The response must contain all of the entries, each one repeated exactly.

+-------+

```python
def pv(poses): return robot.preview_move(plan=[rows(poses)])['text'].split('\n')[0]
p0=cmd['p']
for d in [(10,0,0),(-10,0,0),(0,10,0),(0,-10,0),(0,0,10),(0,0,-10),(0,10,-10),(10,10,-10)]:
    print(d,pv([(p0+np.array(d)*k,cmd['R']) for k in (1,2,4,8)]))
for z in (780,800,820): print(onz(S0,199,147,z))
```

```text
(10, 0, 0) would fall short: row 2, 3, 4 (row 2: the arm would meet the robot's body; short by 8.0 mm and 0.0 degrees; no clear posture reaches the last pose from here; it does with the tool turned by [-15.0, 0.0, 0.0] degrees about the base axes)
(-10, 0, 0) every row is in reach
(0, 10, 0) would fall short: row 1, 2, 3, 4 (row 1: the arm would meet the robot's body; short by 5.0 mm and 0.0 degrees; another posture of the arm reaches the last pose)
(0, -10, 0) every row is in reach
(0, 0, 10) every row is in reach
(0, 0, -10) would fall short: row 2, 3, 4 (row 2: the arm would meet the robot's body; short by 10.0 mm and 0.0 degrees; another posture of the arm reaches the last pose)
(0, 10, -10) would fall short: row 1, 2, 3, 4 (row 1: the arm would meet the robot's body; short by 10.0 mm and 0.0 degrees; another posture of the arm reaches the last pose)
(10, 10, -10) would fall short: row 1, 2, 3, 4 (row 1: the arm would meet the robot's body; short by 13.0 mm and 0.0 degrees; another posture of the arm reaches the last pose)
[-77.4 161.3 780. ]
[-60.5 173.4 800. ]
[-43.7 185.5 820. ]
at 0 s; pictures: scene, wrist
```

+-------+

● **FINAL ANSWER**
```python
def pv(poses): return robot.preview_move(plan=[rows(poses)])['text'].split('\n')[0]
p0=cmd['p']
for d in [(10,0,0),(-10,0,0),(0,10,0),(0,-10,0),(0,0,10),(0,0,-10),(0,10,-10),(10,10,-10)]:
    print(d,pv([(p0+np.array(d)*k,cmd['R']) for k in (1,2,4,8)]))
for z in (780,800,820): print(onz(S0,199,147,z))
```

```text
(10, 0, 0) would fall short: row 2, 3, 4 (row 2: the arm would meet the robot's body; short by 8.0 mm and 0.0 degrees; no clear posture reaches the last pose from here; it does with the tool turned by [-15.0, 0.0, 0.0] degrees about the base axes)
(-10, 0, 0) every row is in reach
(0, 10, 0) would fall short: row 1, 2, 3, 4 (row 1: the arm would meet the robot's body; short by 5.0 mm and 0.0 degrees; another posture of the arm reaches the last pose)
(0, -10, 0) every row is in reach
(0, 0, 10) every row is in reach
(0, 0, -10) would fall short: row 2, 3, 4 (row 2: the arm would meet the robot's body; short by 10.0 mm and 0.0 degrees; another posture of the arm reaches the last pose)
(0, 10, -10) would fall short: row 1, 2, 3, 4 (row 1: the arm would meet the robot's body; short by 10.0 mm and 0.0 degrees; another posture of the arm reaches the last pose)
(10, 10, -10) would fall short: row 1, 2, 3, 4 (row 1: the arm would meet the robot's body; short by 13.0 mm and 0.0 degrees; another posture of the arm reaches the last pose)
[-77.4 161.3 780. ]
[-60.5 173.4 800. ]
[-43.7 185.5 820. ]
at 0 s; pictures: scene, wrist
```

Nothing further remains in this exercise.